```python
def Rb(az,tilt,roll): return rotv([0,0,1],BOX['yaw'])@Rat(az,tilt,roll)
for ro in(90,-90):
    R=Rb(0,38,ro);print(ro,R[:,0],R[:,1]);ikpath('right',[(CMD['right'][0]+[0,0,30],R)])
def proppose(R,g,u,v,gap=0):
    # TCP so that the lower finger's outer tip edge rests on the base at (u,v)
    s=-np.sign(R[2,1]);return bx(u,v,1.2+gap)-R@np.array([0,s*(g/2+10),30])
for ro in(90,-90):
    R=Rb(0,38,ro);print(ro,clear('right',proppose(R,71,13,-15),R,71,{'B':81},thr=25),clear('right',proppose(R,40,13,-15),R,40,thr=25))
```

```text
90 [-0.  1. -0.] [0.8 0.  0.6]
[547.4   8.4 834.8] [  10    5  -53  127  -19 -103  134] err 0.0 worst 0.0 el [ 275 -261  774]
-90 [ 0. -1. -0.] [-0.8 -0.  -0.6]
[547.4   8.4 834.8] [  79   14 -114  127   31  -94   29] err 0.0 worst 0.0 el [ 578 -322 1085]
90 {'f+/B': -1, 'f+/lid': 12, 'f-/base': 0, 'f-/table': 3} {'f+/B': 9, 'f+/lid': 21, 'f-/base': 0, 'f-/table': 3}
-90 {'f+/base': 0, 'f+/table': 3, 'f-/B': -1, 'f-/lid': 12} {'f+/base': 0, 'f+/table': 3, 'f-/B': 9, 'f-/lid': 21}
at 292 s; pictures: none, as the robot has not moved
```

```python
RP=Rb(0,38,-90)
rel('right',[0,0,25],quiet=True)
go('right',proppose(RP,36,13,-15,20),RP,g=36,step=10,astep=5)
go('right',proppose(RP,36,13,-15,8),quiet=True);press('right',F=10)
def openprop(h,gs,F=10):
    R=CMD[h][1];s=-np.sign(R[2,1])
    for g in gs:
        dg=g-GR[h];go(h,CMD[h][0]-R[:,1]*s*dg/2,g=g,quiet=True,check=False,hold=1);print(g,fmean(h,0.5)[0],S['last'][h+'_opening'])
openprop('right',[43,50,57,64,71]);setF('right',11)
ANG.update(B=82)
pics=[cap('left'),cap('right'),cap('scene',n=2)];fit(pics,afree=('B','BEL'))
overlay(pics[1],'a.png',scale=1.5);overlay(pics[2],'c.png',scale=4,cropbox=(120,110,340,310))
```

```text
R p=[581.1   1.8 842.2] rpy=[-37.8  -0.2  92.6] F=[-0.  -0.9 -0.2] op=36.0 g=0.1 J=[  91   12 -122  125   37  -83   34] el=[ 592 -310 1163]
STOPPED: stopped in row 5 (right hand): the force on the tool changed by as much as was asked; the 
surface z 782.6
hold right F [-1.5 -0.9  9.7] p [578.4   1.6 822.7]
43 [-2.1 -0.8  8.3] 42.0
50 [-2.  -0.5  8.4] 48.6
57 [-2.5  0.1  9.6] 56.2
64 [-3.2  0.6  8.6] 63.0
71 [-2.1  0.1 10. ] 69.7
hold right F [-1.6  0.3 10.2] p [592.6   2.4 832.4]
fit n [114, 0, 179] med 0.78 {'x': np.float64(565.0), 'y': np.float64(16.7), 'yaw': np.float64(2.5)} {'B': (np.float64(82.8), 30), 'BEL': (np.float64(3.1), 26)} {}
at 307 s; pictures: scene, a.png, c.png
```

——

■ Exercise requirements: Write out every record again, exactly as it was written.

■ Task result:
```python
def Rb(az,tilt,roll): return rotv([0,0,1],BOX['yaw'])@Rat(az,tilt,roll)
for ro in(90,-90):
    R=Rb(0,38,ro);print(ro,R[:,0],R[:,1]);ikpath('right',[(CMD['right'][0]+[0,0,30],R)])
def proppose(R,g,u,v,gap=0):
    # TCP so that the lower finger's outer tip edge rests on the base at (u,v)
    s=-np.sign(R[2,1]);return bx(u,v,1.2+gap)-R@np.array([0,s*(g/2+10),30])
for ro in(90,-90):
    R=Rb(0,38,ro);print(ro,clear('right',proppose(R,71,13,-15),R,71,{'B':81},thr=25),clear('right',proppose(R,40,13,-15),R,40,thr=25))
```

```text
90 [-0.  1. -0.] [0.8 0.  0.6]
[547.4   8.4 834.8] [  10    5  -53  127  -19 -103  134] err 0.0 worst 0.0 el [ 275 -261  774]
-90 [ 0. -1. -0.] [-0.8 -0.  -0.6]
[547.4   8.4 834.8] [  79   14 -114  127   31  -94   29] err 0.0 worst 0.0 el [ 578 -322 1085]
90 {'f+/B': -1, 'f+/lid': 12, 'f-/base': 0, 'f-/table': 3} {'f+/B': 9, 'f+/lid': 21, 'f-/base': 0, 'f-/table': 3}
-90 {'f+/base': 0, 'f+/table': 3, 'f-/B': -1, 'f-/lid': 12} {'f+/base': 0, 'f+/table': 3, 'f-/B': 9, 'f-/lid': 21}
at 292 s; pictures: none, as the robot has not moved
```

```python
RP=Rb(0,38,-90)
rel('right',[0,0,25],quiet=True)
go('right',proppose(RP,36,13,-15,20),RP,g=36,step=10,astep=5)
go('right',proppose(RP,36,13,-15,8),quiet=True);press('right',F=10)
def openprop(h,gs,F=10):
    R=CMD[h][1];s=-np.sign(R[2,1])
    for g in gs:
        dg=g-GR[h];go(h,CMD[h][0]-R[:,1]*s*dg/2,g=g,quiet=True,check=False,hold=1);print(g,fmean(h,0.5)[0],S['last'][h+'_opening'])
openprop('right',[43,50,57,64,71]);setF('right',11)
ANG.update(B=82)
pics=[cap('left'),cap('right'),cap('scene',n=2)];fit(pics,afree=('B','BEL'))
overlay(pics[1],'a.png',scale=1.5);overlay(pics[2],'c.png',scale=4,cropbox=(120,110,340,310))
```

```text
R p=[581.1   1.8 842.2] rpy=[-37.8  -0.2  92.6] F=[-0.  -0.9 -0.2] op=36.0 g=0.1 J=[  91   12 -122  125   37  -83   34] el=[ 592 -310 1163]
STOPPED: stopped in row 5 (right hand): the force on the tool changed by as much as was asked; the 
surface z 782.6
hold right F [-1.5 -0.9  9.7] p [578.4   1.6 822.7]
43 [-2.1 -0.8  8.3] 42.0
50 [-2.  -0.5  8.4] 48.6
57 [-2.5  0.1  9.6] 56.2
64 [-3.2  0.6  8.6] 63.0
71 [-2.1  0.1 10. ] 69.7
hold right F [-1.6  0.3 10.2] p [592.6   2.4 832.4]
fit n [114, 0, 179] med 0.78 {'x': np.float64(565.0), 'y': np.float64(16.7), 'yaw': np.float64(2.5)} {'B': (np.float64(82.8), 30), 'BEL': (np.float64(3.1), 26)} {}
at 307 s; pictures: scene, a.png, c.png
```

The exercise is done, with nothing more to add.